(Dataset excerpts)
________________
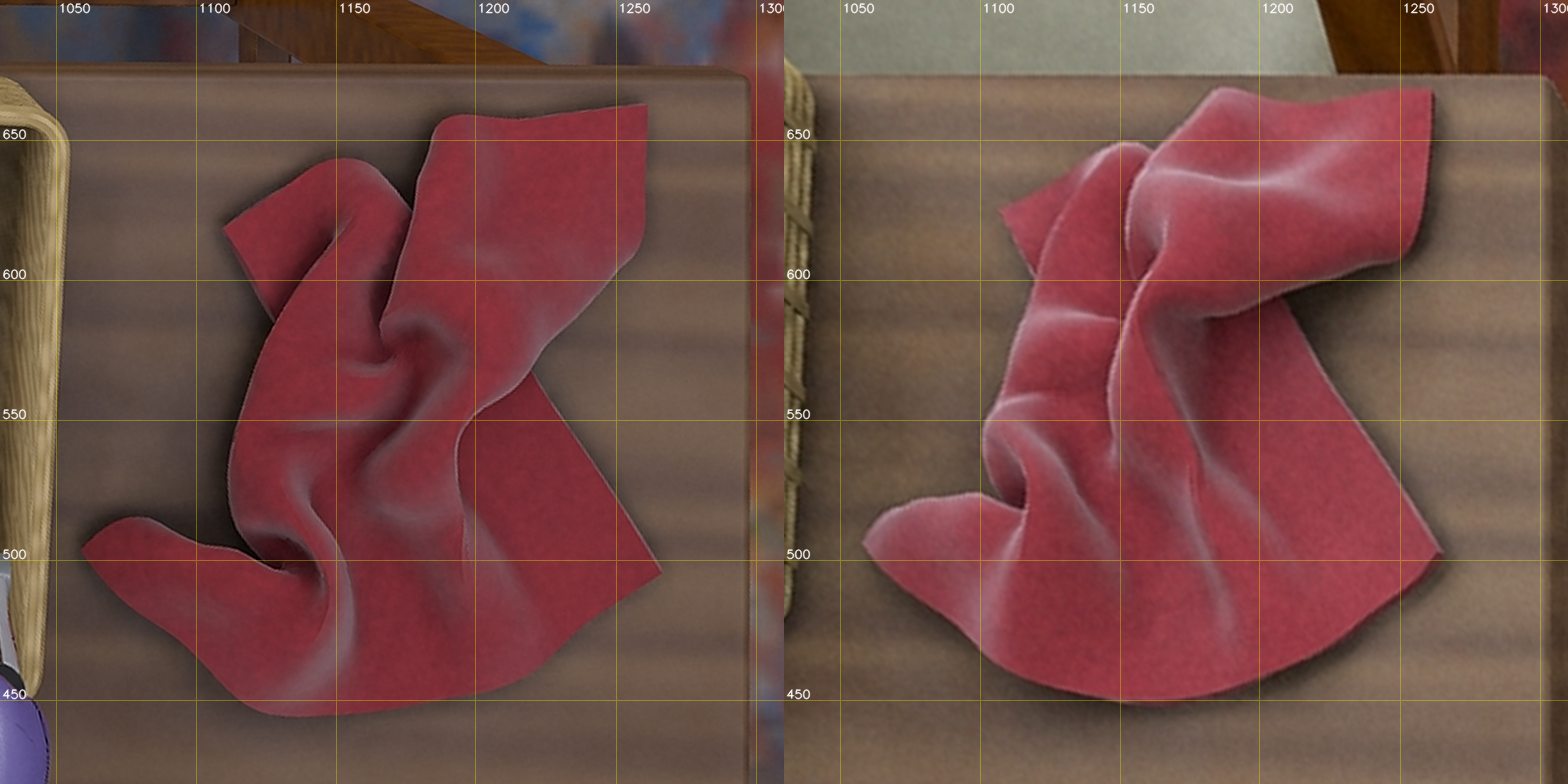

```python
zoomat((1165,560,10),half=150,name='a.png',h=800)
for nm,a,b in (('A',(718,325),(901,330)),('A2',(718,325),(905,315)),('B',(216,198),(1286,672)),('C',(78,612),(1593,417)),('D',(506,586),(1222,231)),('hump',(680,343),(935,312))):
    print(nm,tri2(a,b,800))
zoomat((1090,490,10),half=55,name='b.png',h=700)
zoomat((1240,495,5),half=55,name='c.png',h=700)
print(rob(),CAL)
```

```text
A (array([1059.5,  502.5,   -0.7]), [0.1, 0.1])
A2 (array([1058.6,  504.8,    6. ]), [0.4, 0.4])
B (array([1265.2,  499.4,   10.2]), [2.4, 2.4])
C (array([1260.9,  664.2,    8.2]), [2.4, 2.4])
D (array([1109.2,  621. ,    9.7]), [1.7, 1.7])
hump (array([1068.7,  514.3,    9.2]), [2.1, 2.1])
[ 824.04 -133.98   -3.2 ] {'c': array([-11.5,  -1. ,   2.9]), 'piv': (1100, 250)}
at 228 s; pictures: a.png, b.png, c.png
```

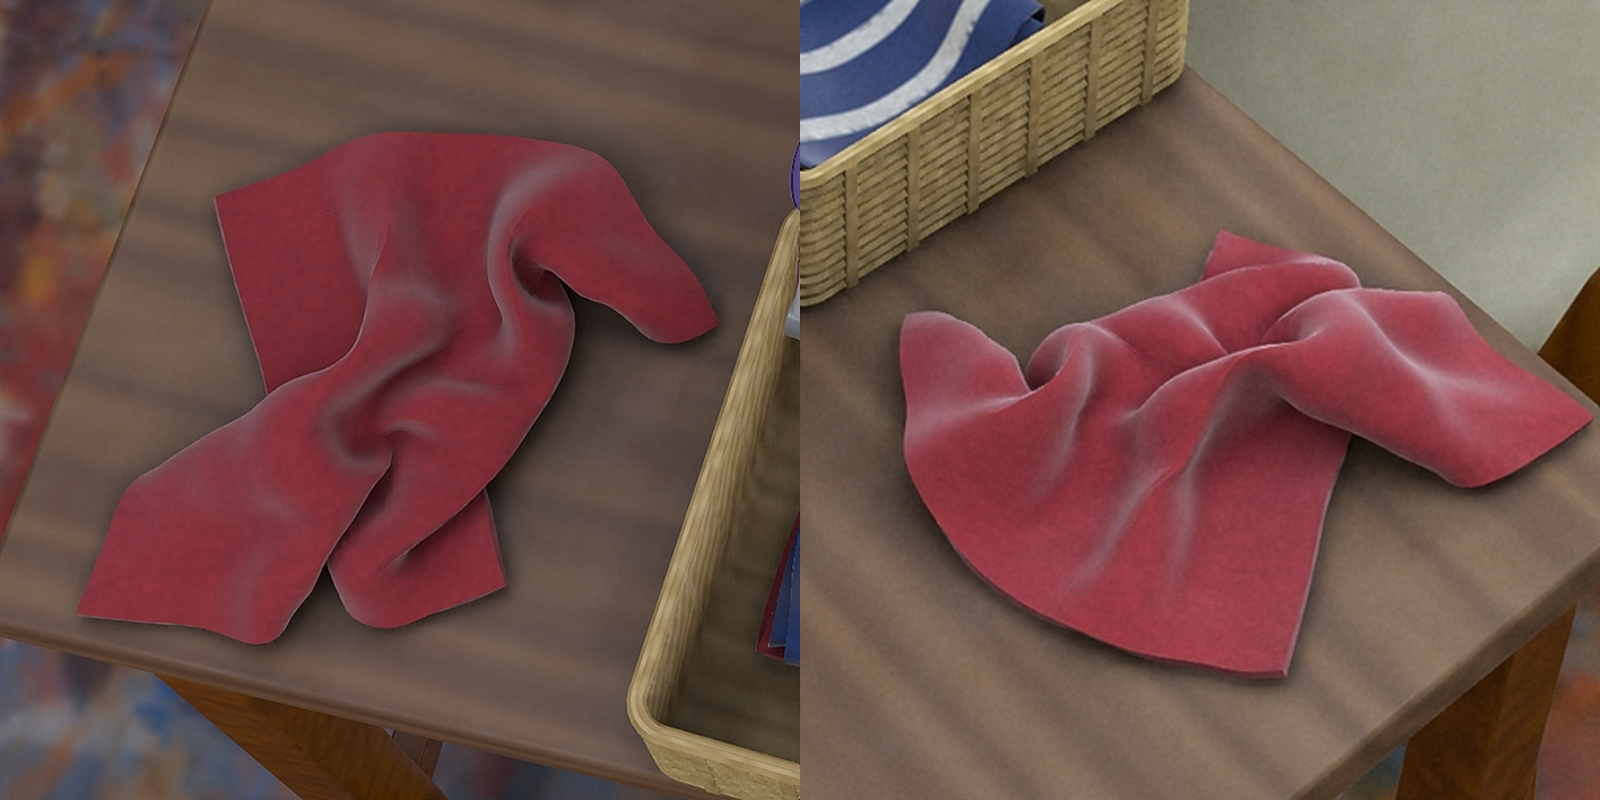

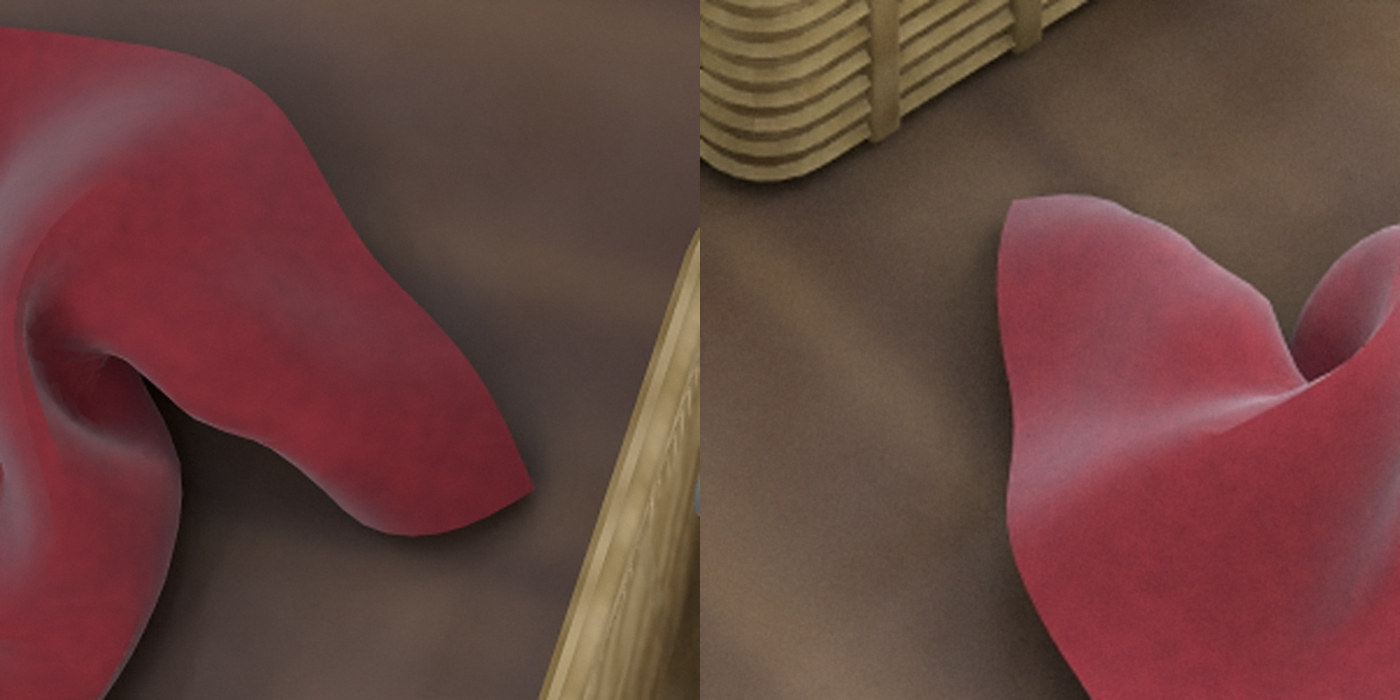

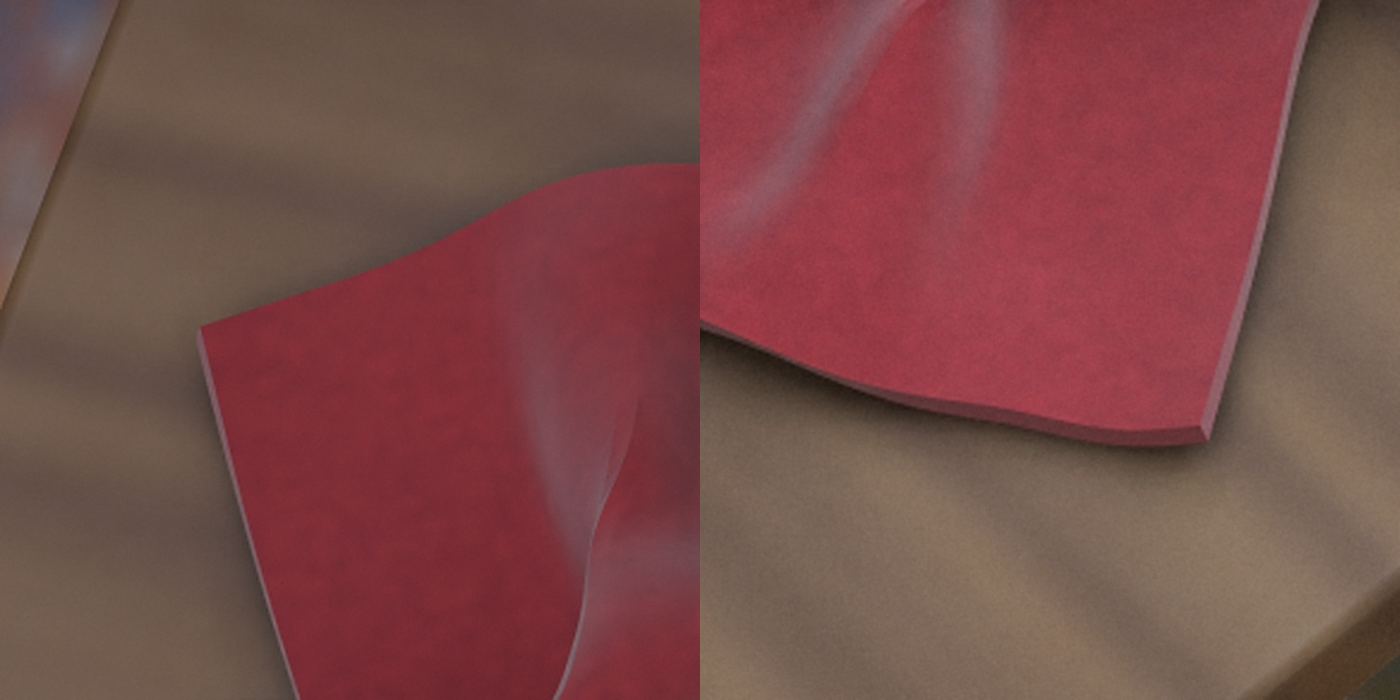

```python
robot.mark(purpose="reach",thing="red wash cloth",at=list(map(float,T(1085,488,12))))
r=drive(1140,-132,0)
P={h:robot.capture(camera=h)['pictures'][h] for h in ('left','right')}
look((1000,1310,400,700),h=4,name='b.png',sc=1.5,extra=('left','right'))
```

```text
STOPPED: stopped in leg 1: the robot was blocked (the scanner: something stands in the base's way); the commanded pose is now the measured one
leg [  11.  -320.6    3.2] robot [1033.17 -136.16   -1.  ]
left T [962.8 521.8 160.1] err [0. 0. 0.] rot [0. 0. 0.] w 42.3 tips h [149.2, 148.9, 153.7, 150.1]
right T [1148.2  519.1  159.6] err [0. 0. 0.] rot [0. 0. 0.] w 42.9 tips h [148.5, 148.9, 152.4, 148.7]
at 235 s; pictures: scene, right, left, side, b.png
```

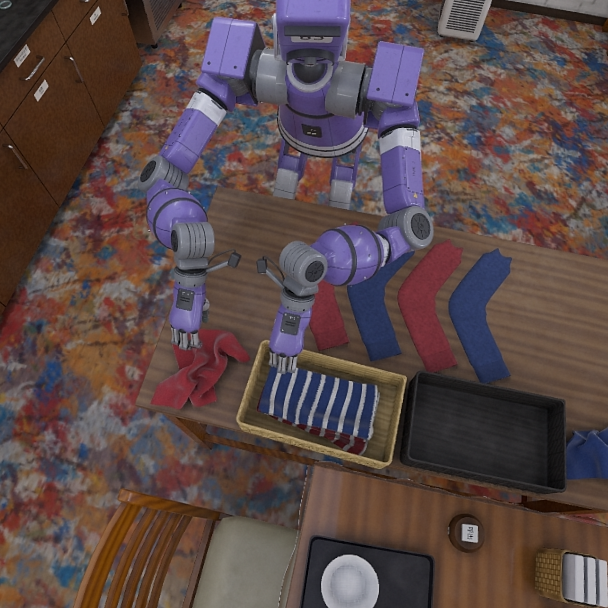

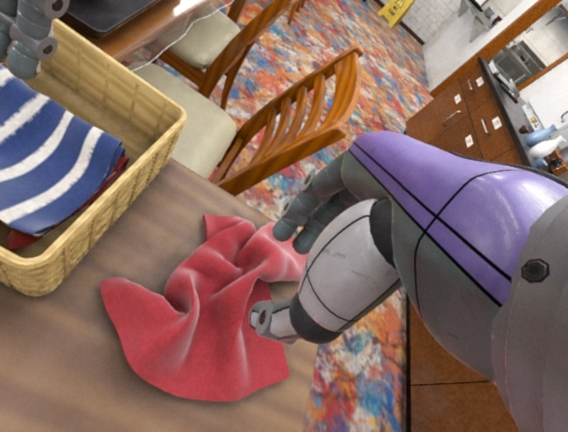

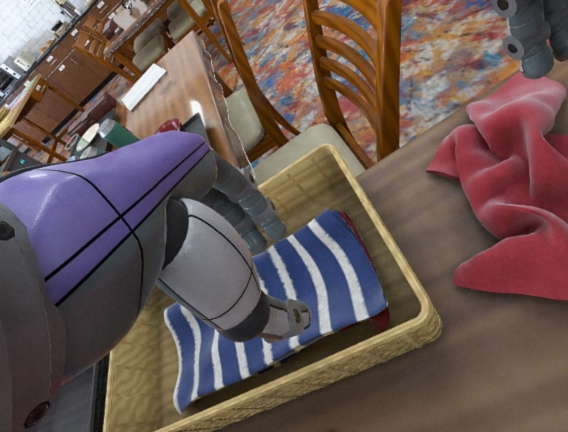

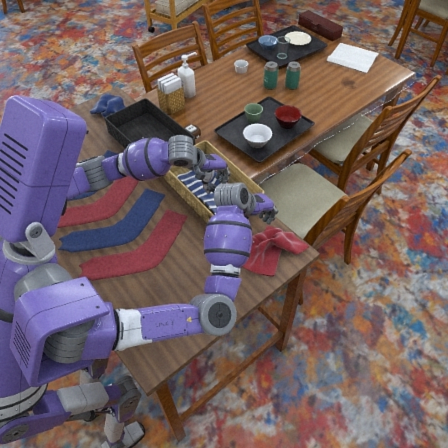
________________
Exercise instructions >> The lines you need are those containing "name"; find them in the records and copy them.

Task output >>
zoomat((1165,560,10),half=150,name='a.png',h=800)
zoomat((1090,490,10),half=55,name='b.png',h=700)
zoomat((1240,495,5),half=55,name='c.png',h=700)
look((1000,1310,400,700),h=4,name='b.png',sc=1.5,extra=('left','right'))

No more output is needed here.